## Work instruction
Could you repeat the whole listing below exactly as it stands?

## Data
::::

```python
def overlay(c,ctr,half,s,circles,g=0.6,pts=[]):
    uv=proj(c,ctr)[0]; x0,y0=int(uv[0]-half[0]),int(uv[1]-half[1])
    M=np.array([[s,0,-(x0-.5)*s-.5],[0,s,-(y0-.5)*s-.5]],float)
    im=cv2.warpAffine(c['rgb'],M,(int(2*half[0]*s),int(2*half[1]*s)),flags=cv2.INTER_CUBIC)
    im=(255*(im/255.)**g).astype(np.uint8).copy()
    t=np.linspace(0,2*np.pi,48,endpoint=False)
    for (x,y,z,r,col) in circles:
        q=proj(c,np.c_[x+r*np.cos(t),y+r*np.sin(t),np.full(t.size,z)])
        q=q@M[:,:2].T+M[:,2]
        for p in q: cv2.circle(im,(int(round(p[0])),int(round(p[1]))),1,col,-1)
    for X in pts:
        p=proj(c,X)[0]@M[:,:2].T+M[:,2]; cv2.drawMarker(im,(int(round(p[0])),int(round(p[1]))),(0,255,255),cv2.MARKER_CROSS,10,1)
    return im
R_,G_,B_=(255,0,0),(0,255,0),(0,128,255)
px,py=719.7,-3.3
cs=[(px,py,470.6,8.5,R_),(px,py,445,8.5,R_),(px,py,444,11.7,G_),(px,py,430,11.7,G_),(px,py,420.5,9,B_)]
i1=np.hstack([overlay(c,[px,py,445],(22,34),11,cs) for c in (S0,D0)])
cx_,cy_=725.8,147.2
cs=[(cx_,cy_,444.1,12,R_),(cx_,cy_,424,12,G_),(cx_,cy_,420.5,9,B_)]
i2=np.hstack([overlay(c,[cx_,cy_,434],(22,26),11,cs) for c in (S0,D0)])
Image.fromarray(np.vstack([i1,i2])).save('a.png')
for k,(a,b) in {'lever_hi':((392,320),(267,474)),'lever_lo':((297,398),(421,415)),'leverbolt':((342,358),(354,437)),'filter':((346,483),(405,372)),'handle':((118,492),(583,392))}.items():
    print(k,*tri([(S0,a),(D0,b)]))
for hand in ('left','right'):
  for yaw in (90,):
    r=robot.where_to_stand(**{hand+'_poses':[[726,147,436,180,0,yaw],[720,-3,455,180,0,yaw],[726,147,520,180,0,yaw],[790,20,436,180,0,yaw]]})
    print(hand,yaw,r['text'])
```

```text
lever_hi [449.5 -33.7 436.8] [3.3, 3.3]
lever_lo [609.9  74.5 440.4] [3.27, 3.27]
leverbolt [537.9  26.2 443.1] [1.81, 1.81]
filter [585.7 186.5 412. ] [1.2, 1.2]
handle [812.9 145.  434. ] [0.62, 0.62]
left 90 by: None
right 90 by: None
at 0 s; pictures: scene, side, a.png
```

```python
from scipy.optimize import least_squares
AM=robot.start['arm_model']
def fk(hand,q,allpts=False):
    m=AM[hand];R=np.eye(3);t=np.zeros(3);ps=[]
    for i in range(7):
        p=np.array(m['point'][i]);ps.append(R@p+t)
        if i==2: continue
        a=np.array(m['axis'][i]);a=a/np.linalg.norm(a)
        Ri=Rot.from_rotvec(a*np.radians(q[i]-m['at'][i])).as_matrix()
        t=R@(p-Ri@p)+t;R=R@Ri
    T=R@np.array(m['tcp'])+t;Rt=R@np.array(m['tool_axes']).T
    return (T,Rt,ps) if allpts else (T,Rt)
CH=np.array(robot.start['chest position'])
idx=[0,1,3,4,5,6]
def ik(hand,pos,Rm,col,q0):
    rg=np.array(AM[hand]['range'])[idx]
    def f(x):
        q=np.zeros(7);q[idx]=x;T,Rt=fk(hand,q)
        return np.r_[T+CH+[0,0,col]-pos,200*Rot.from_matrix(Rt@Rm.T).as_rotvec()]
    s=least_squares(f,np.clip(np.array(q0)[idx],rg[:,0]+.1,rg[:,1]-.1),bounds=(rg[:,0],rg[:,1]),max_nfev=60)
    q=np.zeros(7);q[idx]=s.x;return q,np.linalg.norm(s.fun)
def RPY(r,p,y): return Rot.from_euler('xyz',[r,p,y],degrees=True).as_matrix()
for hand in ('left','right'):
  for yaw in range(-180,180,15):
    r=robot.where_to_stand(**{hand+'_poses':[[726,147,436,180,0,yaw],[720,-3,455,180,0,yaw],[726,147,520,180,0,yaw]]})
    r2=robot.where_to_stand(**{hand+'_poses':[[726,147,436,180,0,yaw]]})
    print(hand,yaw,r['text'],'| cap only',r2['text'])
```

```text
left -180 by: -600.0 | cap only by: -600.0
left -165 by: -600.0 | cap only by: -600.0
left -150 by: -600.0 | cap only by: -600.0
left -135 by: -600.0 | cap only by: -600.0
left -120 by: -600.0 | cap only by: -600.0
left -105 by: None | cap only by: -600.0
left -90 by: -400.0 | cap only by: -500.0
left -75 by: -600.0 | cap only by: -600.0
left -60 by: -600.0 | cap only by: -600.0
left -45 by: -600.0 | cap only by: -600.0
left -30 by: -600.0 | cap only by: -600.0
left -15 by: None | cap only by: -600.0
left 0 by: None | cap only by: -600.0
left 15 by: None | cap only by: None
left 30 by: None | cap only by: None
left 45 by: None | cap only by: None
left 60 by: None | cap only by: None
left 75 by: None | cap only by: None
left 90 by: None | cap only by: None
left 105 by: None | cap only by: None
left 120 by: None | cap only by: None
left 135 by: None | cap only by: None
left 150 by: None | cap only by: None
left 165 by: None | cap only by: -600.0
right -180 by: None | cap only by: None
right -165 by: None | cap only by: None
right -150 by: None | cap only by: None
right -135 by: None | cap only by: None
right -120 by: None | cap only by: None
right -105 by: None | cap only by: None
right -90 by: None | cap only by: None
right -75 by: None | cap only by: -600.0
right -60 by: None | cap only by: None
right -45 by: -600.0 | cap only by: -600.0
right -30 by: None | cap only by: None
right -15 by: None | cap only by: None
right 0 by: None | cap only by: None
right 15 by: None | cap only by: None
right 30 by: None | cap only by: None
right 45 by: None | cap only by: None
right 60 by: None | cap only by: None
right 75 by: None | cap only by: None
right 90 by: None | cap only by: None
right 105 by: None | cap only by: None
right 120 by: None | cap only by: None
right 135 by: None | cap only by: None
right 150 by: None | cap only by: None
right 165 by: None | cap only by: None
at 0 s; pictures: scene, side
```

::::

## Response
```python
def overlay(c,ctr,half,s,circles,g=0.6,pts=[]):
    uv=proj(c,ctr)[0]; x0,y0=int(uv[0]-half[0]),int(uv[1]-half[1])
    M=np.array([[s,0,-(x0-.5)*s-.5],[0,s,-(y0-.5)*s-.5]],float)
    im=cv2.warpAffine(c['rgb'],M,(int(2*half[0]*s),int(2*half[1]*s)),flags=cv2.INTER_CUBIC)
    im=(255*(im/255.)**g).astype(np.uint8).copy()
    t=np.linspace(0,2*np.pi,48,endpoint=False)
    for (x,y,z,r,col) in circles:
        q=proj(c,np.c_[x+r*np.cos(t),y+r*np.sin(t),np.full(t.size,z)])
        q=q@M[:,:2].T+M[:,2]
        for p in q: cv2.circle(im,(int(round(p[0])),int(round(p[1]))),1,col,-1)
    for X in pts:
        p=proj(c,X)[0]@M[:,:2].T+M[:,2]; cv2.drawMarker(im,(int(round(p[0])),int(round(p[1]))),(0,255,255),cv2.MARKER_CROSS,10,1)
    return im
R_,G_,B_=(255,0,0),(0,255,0),(0,128,255)
px,py=719.7,-3.3
cs=[(px,py,470.6,8.5,R_),(px,py,445,8.5,R_),(px,py,444,11.7,G_),(px,py,430,11.7,G_),(px,py,420.5,9,B_)]
i1=np.hstack([overlay(c,[px,py,445],(22,34),11,cs) for c in (S0,D0)])
cx_,cy_=725.8,147.2
cs=[(cx_,cy_,444.1,12,R_),(cx_,cy_,424,12,G_),(cx_,cy_,420.5,9,B_)]
i2=np.hstack([overlay(c,[cx_,cy_,434],(22,26),11,cs) for c in (S0,D0)])
Image.fromarray(np.vstack([i1,i2])).save('a.png')
for k,(a,b) in {'lever_hi':((392,320),(267,474)),'lever_lo':((297,398),(421,415)),'leverbolt':((342,358),(354,437)),'filter':((346,483),(405,372)),'handle':((118,492),(583,392))}.items():
    print(k,*tri([(S0,a),(D0,b)]))
for hand in ('left','right'):
  for yaw in (90,):
    r=robot.where_to_stand(**{hand+'_poses':[[726,147,436,180,0,yaw],[720,-3,455,180,0,yaw],[726,147,520,180,0,yaw],[790,20,436,180,0,yaw]]})
    print(hand,yaw,r['text'])
```

```text
lever_hi [449.5 -33.7 436.8] [3.3, 3.3]
lever_lo [609.9  74.5 440.4] [3.27, 3.27]
leverbolt [537.9  26.2 443.1] [1.81, 1.81]
filter [585.7 186.5 412. ] [1.2, 1.2]
handle [812.9 145.  434. ] [0.62, 0.62]
left 90 by: None
right 90 by: None
at 0 s; pictures: scene, side, a.png
```

```python
from scipy.optimize import least_squares
AM=robot.start['arm_model']
def fk(hand,q,allpts=False):
    m=AM[hand];R=np.eye(3);t=np.zeros(3);ps=[]
    for i in range(7):
        p=np.array(m['point'][i]);ps.append(R@p+t)
        if i==2: continue
        a=np.array(m['axis'][i]);a=a/np.linalg.norm(a)
        Ri=Rot.from_rotvec(a*np.radians(q[i]-m['at'][i])).as_matrix()
        t=R@(p-Ri@p)+t;R=R@Ri
    T=R@np.array(m['tcp'])+t;Rt=R@np.array(m['tool_axes']).T
    return (T,Rt,ps) if allpts else (T,Rt)
CH=np.array(robot.start['chest position'])
idx=[0,1,3,4,5,6]
def ik(hand,pos,Rm,col,q0):
    rg=np.array(AM[hand]['range'])[idx]
    def f(x):
        q=np.zeros(7);q[idx]=x;T,Rt=fk(hand,q)
        return np.r_[T+CH+[0,0,col]-pos,200*Rot.from_matrix(Rt@Rm.T).as_rotvec()]
    s=least_squares(f,np.clip(np.array(q0)[idx],rg[:,0]+.1,rg[:,1]-.1),bounds=(rg[:,0],rg[:,1]),max_nfev=60)
    q=np.zeros(7);q[idx]=s.x;return q,np.linalg.norm(s.fun)
def RPY(r,p,y): return Rot.from_euler('xyz',[r,p,y],degrees=True).as_matrix()
for hand in ('left','right'):
  for yaw in range(-180,180,15):
    r=robot.where_to_stand(**{hand+'_poses':[[726,147,436,180,0,yaw],[720,-3,455,180,0,yaw],[726,147,520,180,0,yaw]]})
    r2=robot.where_to_stand(**{hand+'_poses':[[726,147,436,180,0,yaw]]})
    print(hand,yaw,r['text'],'| cap only',r2['text'])
```

```text
left -180 by: -600.0 | cap only by: -600.0
left -165 by: -600.0 | cap only by: -600.0
left -150 by: -600.0 | cap only by: -600.0
left -135 by: -600.0 | cap only by: -600.0
left -120 by: -600.0 | cap only by: -600.0
left -105 by: None | cap only by: -600.0
left -90 by: -400.0 | cap only by: -500.0
left -75 by: -600.0 | cap only by: -600.0
left -60 by: -600.0 | cap only by: -600.0
left -45 by: -600.0 | cap only by: -600.0
left -30 by: -600.0 | cap only by: -600.0
left -15 by: None | cap only by: -600.0
left 0 by: None | cap only by: -600.0
left 15 by: None | cap only by: None
left 30 by: None | cap only by: None
left 45 by: None | cap only by: None
left 60 by: None | cap only by: None
left 75 by: None | cap only by: None
left 90 by: None | cap only by: None
left 105 by: None | cap only by: None
left 120 by: None | cap only by: None
left 135 by: None | cap only by: None
left 150 by: None | cap only by: None
left 165 by: None | cap only by: -600.0
right -180 by: None | cap only by: None
right -165 by: None | cap only by: None
right -150 by: None | cap only by: None
right -135 by: None | cap only by: None
right -120 by: None | cap only by: None
right -105 by: None | cap only by: None
right -90 by: None | cap only by: None
right -75 by: None | cap only by: -600.0
right -60 by: None | cap only by: None
right -45 by: -600.0 | cap only by: -600.0
right -30 by: None | cap only by: None
right -15 by: None | cap only by: None
right 0 by: None | cap only by: None
right 15 by: None | cap only by: None
right 30 by: None | cap only by: None
right 45 by: None | cap only by: None
right 60 by: None | cap only by: None
right 75 by: None | cap only by: None
right 90 by: None | cap only by: None
right 105 by: None | cap only by: None
right 120 by: None | cap only by: None
right 135 by: None | cap only by: None
right 150 by: None | cap only by: None
right 165 by: None | cap only by: None
at 0 s; pictures: scene, side
```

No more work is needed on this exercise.